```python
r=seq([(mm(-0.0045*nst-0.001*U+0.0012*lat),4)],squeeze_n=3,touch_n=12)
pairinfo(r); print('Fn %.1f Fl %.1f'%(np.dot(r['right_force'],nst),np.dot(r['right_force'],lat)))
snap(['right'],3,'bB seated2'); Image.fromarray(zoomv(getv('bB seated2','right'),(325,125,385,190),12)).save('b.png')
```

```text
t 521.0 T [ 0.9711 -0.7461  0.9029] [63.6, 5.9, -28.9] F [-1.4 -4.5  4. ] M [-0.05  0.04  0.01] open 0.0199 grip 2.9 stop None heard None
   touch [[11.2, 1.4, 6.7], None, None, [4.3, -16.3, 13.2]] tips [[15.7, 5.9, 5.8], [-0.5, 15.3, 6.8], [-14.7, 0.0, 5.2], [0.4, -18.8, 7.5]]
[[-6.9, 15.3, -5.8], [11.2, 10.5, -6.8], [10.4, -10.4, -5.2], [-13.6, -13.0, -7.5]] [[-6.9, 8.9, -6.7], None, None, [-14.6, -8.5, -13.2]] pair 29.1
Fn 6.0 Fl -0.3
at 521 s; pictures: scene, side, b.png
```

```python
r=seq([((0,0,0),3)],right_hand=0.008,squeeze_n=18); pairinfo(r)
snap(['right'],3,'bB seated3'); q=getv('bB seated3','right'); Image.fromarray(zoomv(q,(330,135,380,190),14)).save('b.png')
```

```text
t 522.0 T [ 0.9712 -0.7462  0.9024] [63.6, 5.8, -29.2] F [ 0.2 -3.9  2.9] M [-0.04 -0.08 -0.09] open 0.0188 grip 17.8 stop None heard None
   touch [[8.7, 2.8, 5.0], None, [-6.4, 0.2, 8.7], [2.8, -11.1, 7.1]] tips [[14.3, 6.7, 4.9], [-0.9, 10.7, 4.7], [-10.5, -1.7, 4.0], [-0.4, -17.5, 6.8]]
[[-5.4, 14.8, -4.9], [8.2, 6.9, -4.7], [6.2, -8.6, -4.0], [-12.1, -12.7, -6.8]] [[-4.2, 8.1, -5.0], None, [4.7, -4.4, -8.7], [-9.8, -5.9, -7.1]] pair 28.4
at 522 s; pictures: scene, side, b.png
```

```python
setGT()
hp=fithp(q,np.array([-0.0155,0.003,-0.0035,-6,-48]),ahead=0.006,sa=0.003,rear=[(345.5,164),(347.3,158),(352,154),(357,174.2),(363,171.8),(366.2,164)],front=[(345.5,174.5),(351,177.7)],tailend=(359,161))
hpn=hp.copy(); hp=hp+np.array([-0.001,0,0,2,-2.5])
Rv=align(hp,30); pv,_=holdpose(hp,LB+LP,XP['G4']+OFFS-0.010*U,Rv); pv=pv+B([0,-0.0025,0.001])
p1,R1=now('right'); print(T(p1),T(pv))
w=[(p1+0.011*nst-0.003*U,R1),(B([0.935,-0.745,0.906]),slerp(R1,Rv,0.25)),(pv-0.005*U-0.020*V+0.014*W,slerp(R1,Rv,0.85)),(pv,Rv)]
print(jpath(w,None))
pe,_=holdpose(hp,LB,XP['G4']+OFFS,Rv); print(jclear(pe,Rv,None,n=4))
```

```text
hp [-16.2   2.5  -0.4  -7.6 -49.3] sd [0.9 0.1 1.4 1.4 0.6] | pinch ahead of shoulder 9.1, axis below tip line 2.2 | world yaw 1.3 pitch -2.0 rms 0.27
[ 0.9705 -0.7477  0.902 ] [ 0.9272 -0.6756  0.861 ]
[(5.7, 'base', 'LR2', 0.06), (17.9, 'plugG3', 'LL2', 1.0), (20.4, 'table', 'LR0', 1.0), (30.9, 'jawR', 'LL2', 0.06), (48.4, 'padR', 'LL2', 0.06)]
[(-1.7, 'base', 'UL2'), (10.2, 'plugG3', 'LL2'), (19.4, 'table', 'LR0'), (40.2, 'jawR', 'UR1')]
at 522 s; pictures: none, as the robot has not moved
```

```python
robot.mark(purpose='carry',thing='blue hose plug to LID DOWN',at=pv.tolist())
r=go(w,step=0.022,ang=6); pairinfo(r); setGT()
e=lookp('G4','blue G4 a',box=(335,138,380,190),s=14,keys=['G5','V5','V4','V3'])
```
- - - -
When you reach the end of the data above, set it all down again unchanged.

```python
r=seq([(mm(-0.0045*nst-0.001*U+0.0012*lat),4)],squeeze_n=3,touch_n=12)
pairinfo(r); print('Fn %.1f Fl %.1f'%(np.dot(r['right_force'],nst),np.dot(r['right_force'],lat)))
snap(['right'],3,'bB seated2'); Image.fromarray(zoomv(getv('bB seated2','right'),(325,125,385,190),12)).save('b.png')
```

```text
t 521.0 T [ 0.9711 -0.7461  0.9029] [63.6, 5.9, -28.9] F [-1.4 -4.5  4. ] M [-0.05  0.04  0.01] open 0.0199 grip 2.9 stop None heard None
   touch [[11.2, 1.4, 6.7], None, None, [4.3, -16.3, 13.2]] tips [[15.7, 5.9, 5.8], [-0.5, 15.3, 6.8], [-14.7, 0.0, 5.2], [0.4, -18.8, 7.5]]
[[-6.9, 15.3, -5.8], [11.2, 10.5, -6.8], [10.4, -10.4, -5.2], [-13.6, -13.0, -7.5]] [[-6.9, 8.9, -6.7], None, None, [-14.6, -8.5, -13.2]] pair 29.1
Fn 6.0 Fl -0.3
at 521 s; pictures: scene, side, b.png
```

```python
r=seq([((0,0,0),3)],right_hand=0.008,squeeze_n=18); pairinfo(r)
snap(['right'],3,'bB seated3'); q=getv('bB seated3','right'); Image.fromarray(zoomv(q,(330,135,380,190),14)).save('b.png')
```

```text
t 522.0 T [ 0.9712 -0.7462  0.9024] [63.6, 5.8, -29.2] F [ 0.2 -3.9  2.9] M [-0.04 -0.08 -0.09] open 0.0188 grip 17.8 stop None heard None
   touch [[8.7, 2.8, 5.0], None, [-6.4, 0.2, 8.7], [2.8, -11.1, 7.1]] tips [[14.3, 6.7, 4.9], [-0.9, 10.7, 4.7], [-10.5, -1.7, 4.0], [-0.4, -17.5, 6.8]]
[[-5.4, 14.8, -4.9], [8.2, 6.9, -4.7], [6.2, -8.6, -4.0], [-12.1, -12.7, -6.8]] [[-4.2, 8.1, -5.0], None, [4.7, -4.4, -8.7], [-9.8, -5.9, -7.1]] pair 28.4
at 522 s; pictures: scene, side, b.png
```

```python
setGT()
hp=fithp(q,np.array([-0.0155,0.003,-0.0035,-6,-48]),ahead=0.006,sa=0.003,rear=[(345.5,164),(347.3,158),(352,154),(357,174.2),(363,171.8),(366.2,164)],front=[(345.5,174.5),(351,177.7)],tailend=(359,161))
hpn=hp.copy(); hp=hp+np.array([-0.001,0,0,2,-2.5])
Rv=align(hp,30); pv,_=holdpose(hp,LB+LP,XP['G4']+OFFS-0.010*U,Rv); pv=pv+B([0,-0.0025,0.001])
p1,R1=now('right'); print(T(p1),T(pv))
w=[(p1+0.011*nst-0.003*U,R1),(B([0.935,-0.745,0.906]),slerp(R1,Rv,0.25)),(pv-0.005*U-0.020*V+0.014*W,slerp(R1,Rv,0.85)),(pv,Rv)]
print(jpath(w,None))
pe,_=holdpose(hp,LB,XP['G4']+OFFS,Rv); print(jclear(pe,Rv,None,n=4))
```

```text
hp [-16.2   2.5  -0.4  -7.6 -49.3] sd [0.9 0.1 1.4 1.4 0.6] | pinch ahead of shoulder 9.1, axis below tip line 2.2 | world yaw 1.3 pitch -2.0 rms 0.27
[ 0.9705 -0.7477  0.902 ] [ 0.9272 -0.6756  0.861 ]
[(5.7, 'base', 'LR2', 0.06), (17.9, 'plugG3', 'LL2', 1.0), (20.4, 'table', 'LR0', 1.0), (30.9, 'jawR', 'LL2', 0.06), (48.4, 'padR', 'LL2', 0.06)]
[(-1.7, 'base', 'UL2'), (10.2, 'plugG3', 'LL2'), (19.4, 'table', 'LR0'), (40.2, 'jawR', 'UR1')]
at 522 s; pictures: none, as the robot has not moved
```

```python
robot.mark(purpose='carry',thing='blue hose plug to LID DOWN',at=pv.tolist())
r=go(w,step=0.022,ang=6); pairinfo(r); setGT()
e=lookp('G4','blue G4 a',box=(335,138,380,190),s=14,keys=['G5','V5','V4','V3'])
```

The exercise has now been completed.